L.A. Unified, which announced on Aug. 16 a coronavirus testing and contact tracing program for students, staff and families, is the second-largest school district in the nation, and more than 80 percent of families in LAUSD live in poverty and 82 percent of students are Black or Latino. A survey district found earlier this year that 57 percent of families include at least one parent who lost a job during the COVID pandemic. To respond to the overwhelming economic need in L.A., the district launched and has run 63 Grab n Go food centers, distributing more than 50 million meals since schools closed. “We’re the largest food relief effort in the nation,” says Beutner. As part of the launch of Ready, Set, Learn, the CAA Foundation is announcing that 1st Century Bank is making a $25,000 donation to the L.A. Students Most in Need fund to further support the food centers.
That donation to the fund is one of the latest to date in an effort that has so far raised $22 million.
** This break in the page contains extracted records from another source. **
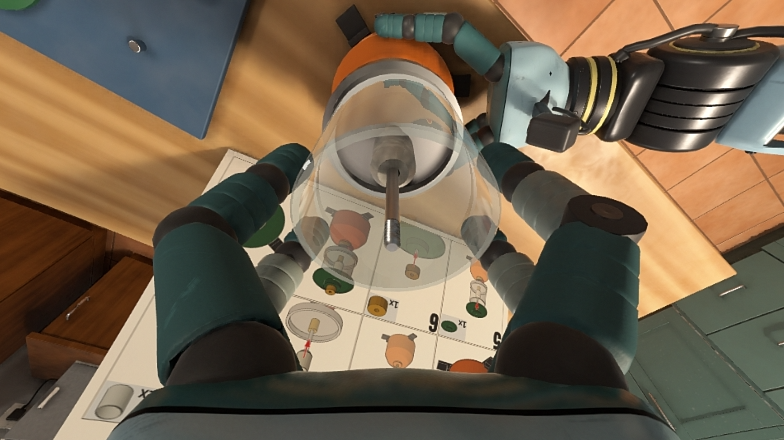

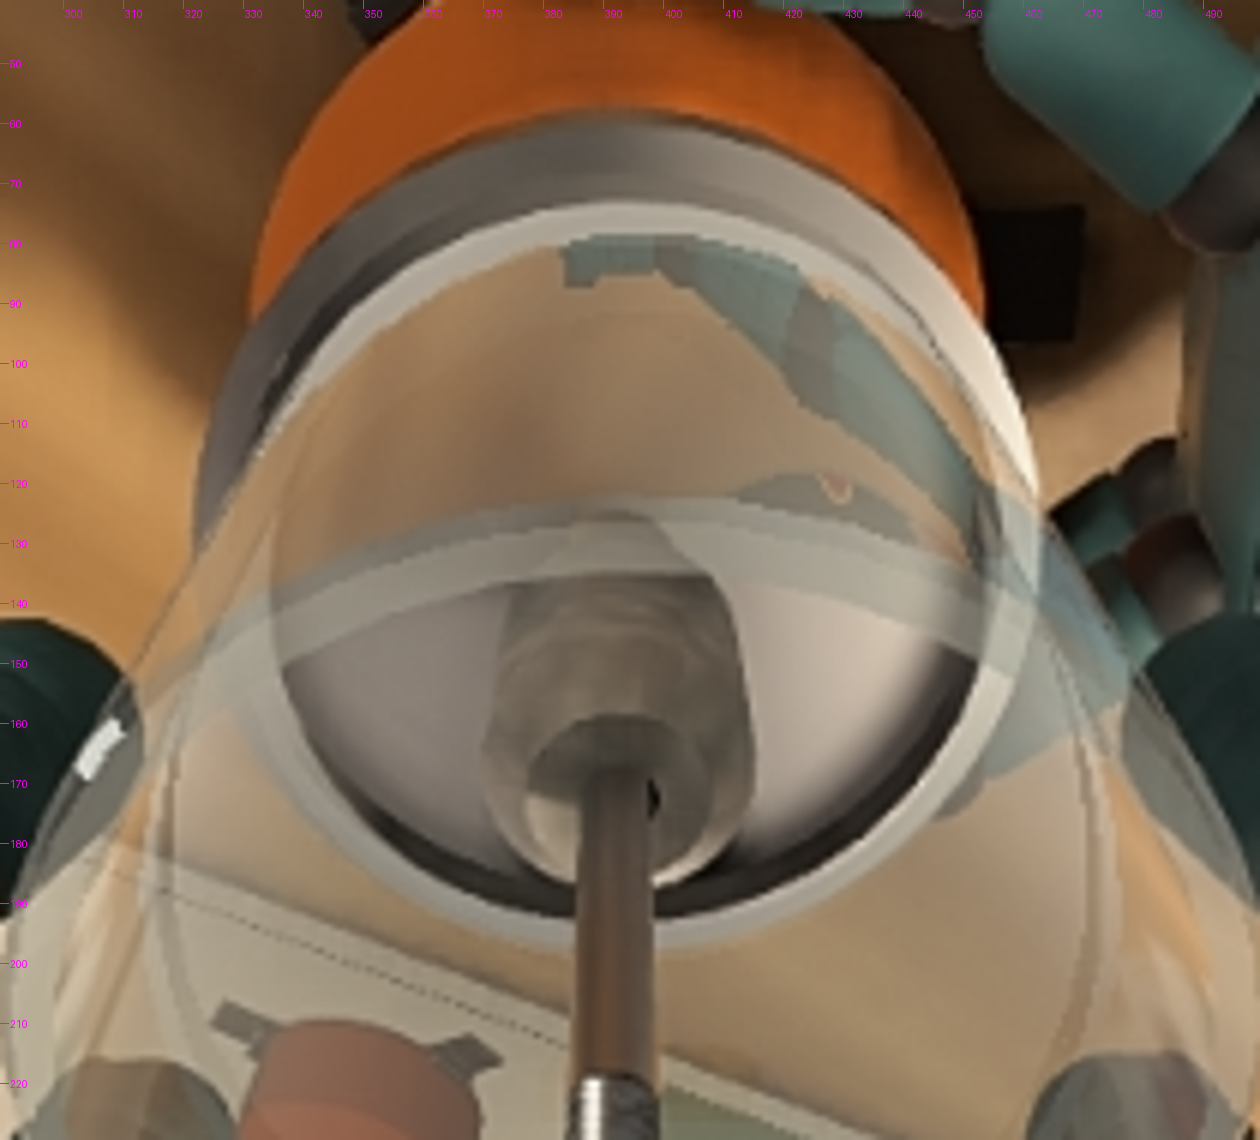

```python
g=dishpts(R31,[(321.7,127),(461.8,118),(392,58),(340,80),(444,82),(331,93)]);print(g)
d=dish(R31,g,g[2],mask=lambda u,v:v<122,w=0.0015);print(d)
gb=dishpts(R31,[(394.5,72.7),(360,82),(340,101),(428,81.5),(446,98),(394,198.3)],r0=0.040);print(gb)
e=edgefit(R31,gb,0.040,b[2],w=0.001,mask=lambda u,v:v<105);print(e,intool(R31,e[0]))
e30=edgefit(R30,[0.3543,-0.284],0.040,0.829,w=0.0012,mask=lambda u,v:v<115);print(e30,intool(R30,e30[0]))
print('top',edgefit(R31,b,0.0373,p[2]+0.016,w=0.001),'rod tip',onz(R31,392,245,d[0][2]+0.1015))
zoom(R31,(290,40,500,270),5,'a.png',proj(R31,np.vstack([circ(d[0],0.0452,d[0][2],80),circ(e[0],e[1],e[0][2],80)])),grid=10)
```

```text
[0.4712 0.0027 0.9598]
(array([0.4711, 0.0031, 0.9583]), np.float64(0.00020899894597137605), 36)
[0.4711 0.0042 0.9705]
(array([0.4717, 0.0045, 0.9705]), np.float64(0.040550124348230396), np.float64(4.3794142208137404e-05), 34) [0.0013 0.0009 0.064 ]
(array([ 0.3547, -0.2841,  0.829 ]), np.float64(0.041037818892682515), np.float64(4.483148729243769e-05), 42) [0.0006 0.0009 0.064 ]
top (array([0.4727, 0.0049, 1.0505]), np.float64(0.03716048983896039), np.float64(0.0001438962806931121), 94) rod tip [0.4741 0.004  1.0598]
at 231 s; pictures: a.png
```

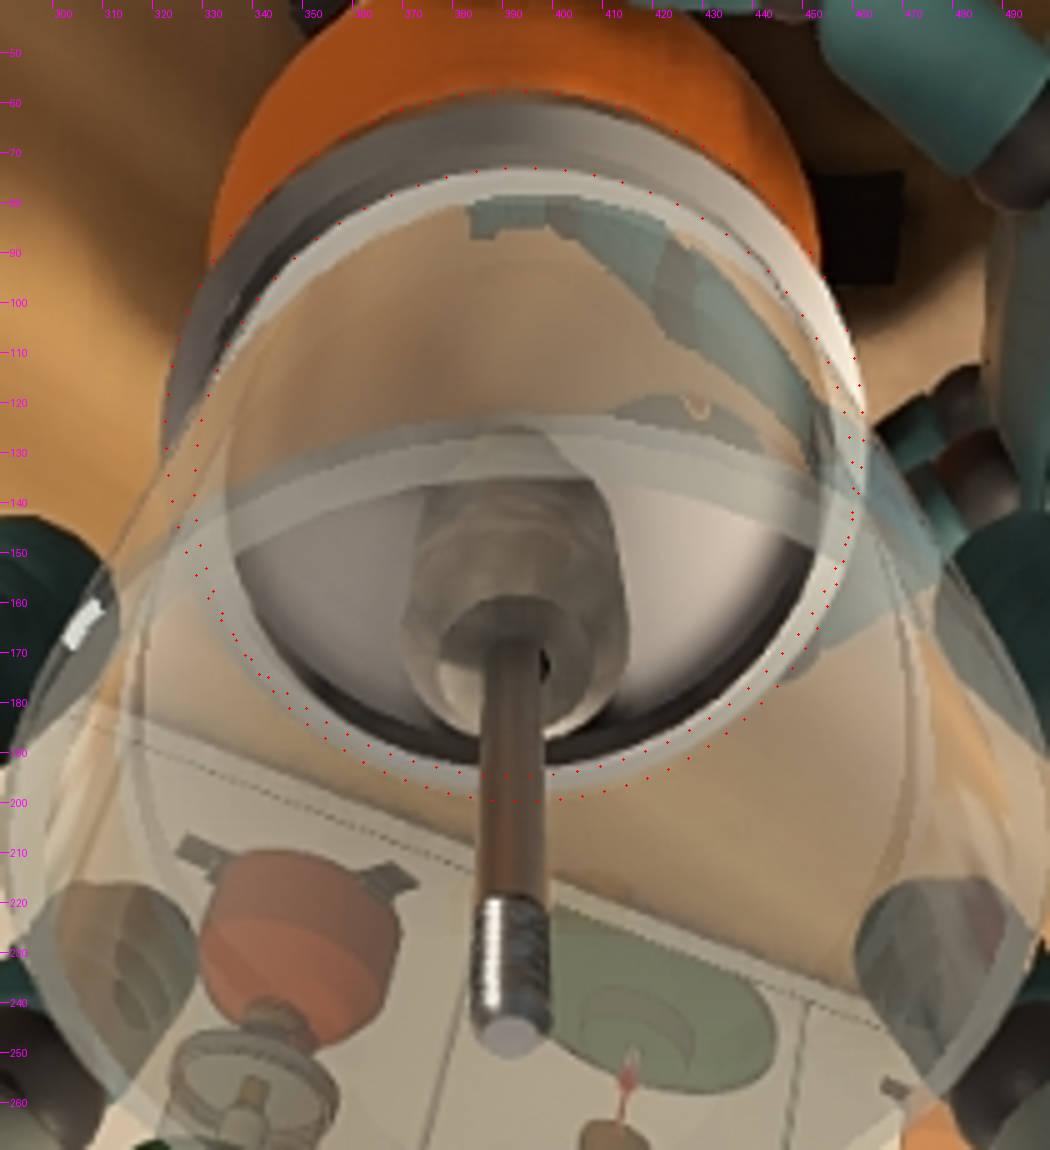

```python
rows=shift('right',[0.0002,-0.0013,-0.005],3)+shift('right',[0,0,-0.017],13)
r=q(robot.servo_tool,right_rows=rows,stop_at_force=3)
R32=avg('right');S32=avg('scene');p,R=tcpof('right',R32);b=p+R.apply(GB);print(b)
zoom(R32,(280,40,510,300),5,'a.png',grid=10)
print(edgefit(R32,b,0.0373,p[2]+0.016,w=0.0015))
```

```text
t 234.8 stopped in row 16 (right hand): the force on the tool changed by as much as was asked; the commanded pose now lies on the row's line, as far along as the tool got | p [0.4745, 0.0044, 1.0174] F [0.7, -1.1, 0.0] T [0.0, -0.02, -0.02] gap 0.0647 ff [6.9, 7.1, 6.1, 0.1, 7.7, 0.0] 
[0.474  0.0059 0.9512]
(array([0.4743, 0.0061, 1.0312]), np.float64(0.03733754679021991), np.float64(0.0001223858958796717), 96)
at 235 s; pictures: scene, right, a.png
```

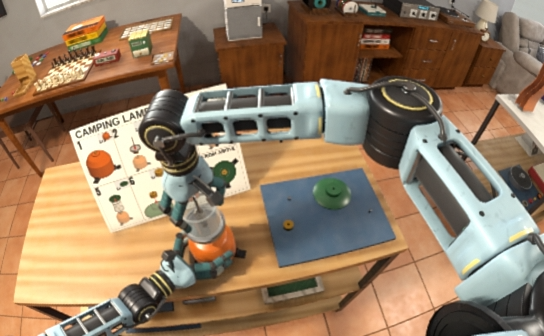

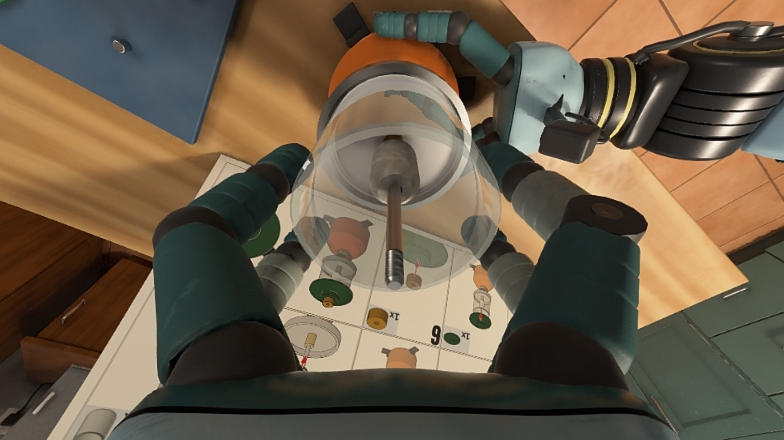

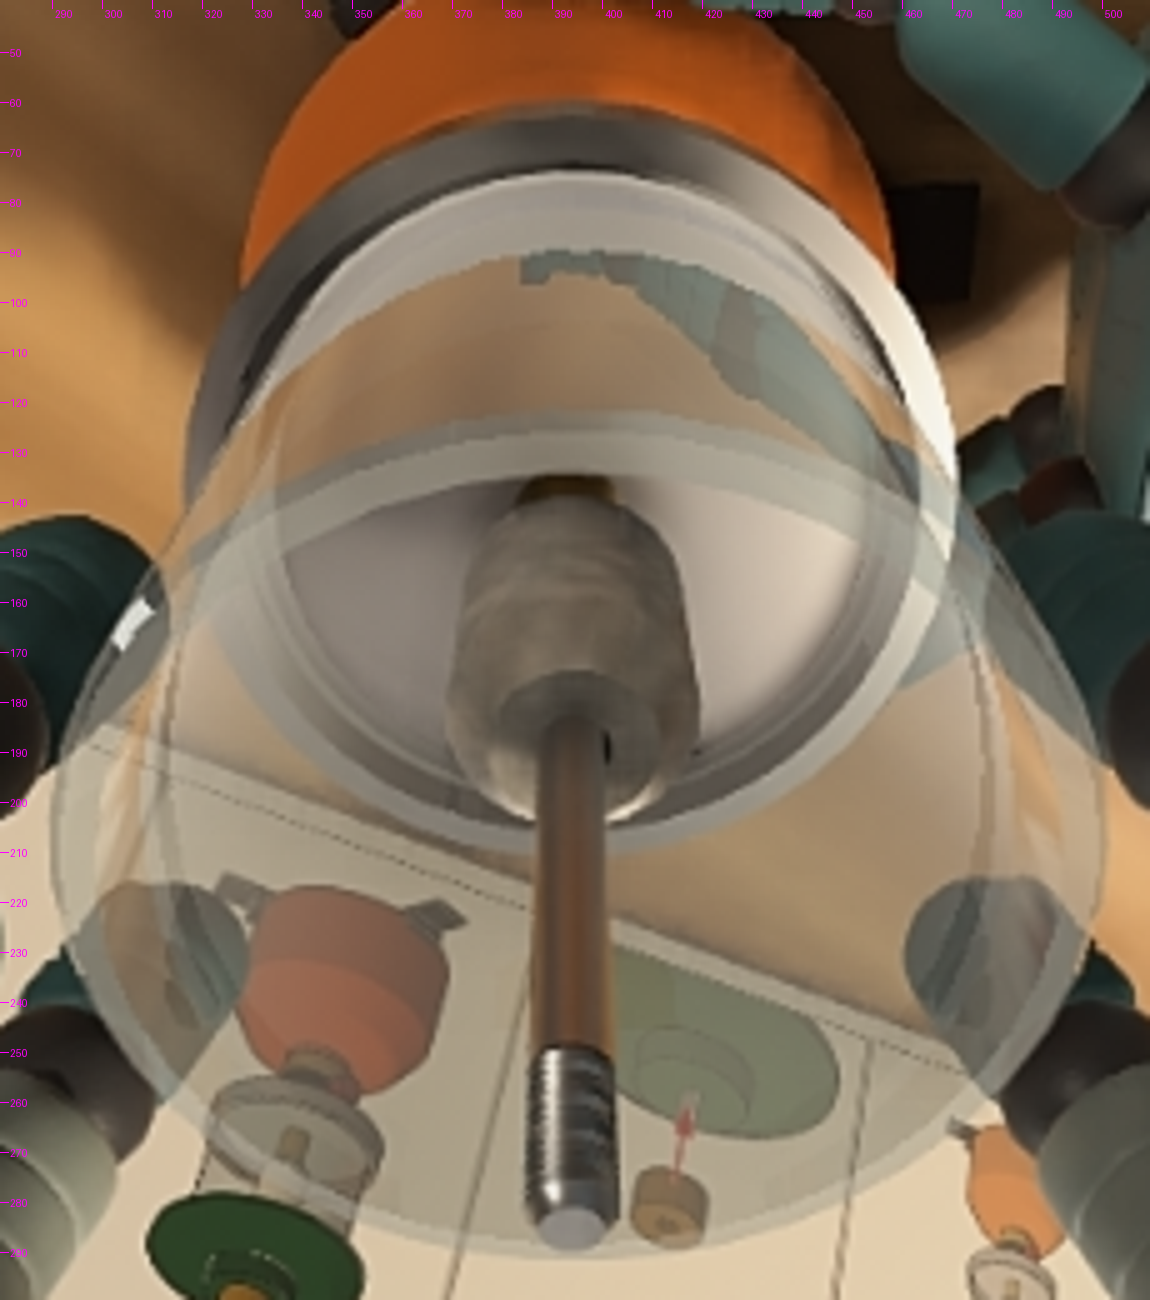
The fund launched with a personal donation by CAA president Richard Lovett of $250,000, which was matched by the Anthony and Jeanne Pritzker Family Foundation and the Ballmer Group. Others who have donated include Matthew McConaughey’s just keep livin foundation, J.J. and Katie Abrams, Ali Larter, and the Chuck Lorre Family Foundation, which donated $250,000 and also committed a $250,000 challenge grant. The CAA Foundation, which has long made support of public education a core mission, is reaching out to other corporations to join in the effort. It encourages companies who want to become involved to also go to caa.com/readysetlearn. “They can submit information on how they would like to help. We want to invite people to support L.A. Unified,” says Marcus.
Beutner notes other programs and offerings that have come about thanks to the partnership with CAA. The agency helped connect LAUSD with director James Cameron who created a summer-school science class called Voyage of the Titanic. “James participated in the culminating class from New Zealand where he’s busy filming Avatar,” says Beutner. And, with the support of CAA, LAUSD created a series with Snapchat called “The A-List Book Club” in which four stars talked about books that they love, including Alicia Keys (who choose Jacqueline Woodson’s Brown Girl Dreaming) and To All The Boys I’ve Loved Before’s Noah Centineo (Paulo Coehlo’s The Alchemist.) Students in the district are eligible to receive a digital copy of each book for free.
“Richard [Lovett] believes as I do that public education is the foundation on which our community is built,” says Beutner. “The children need us.”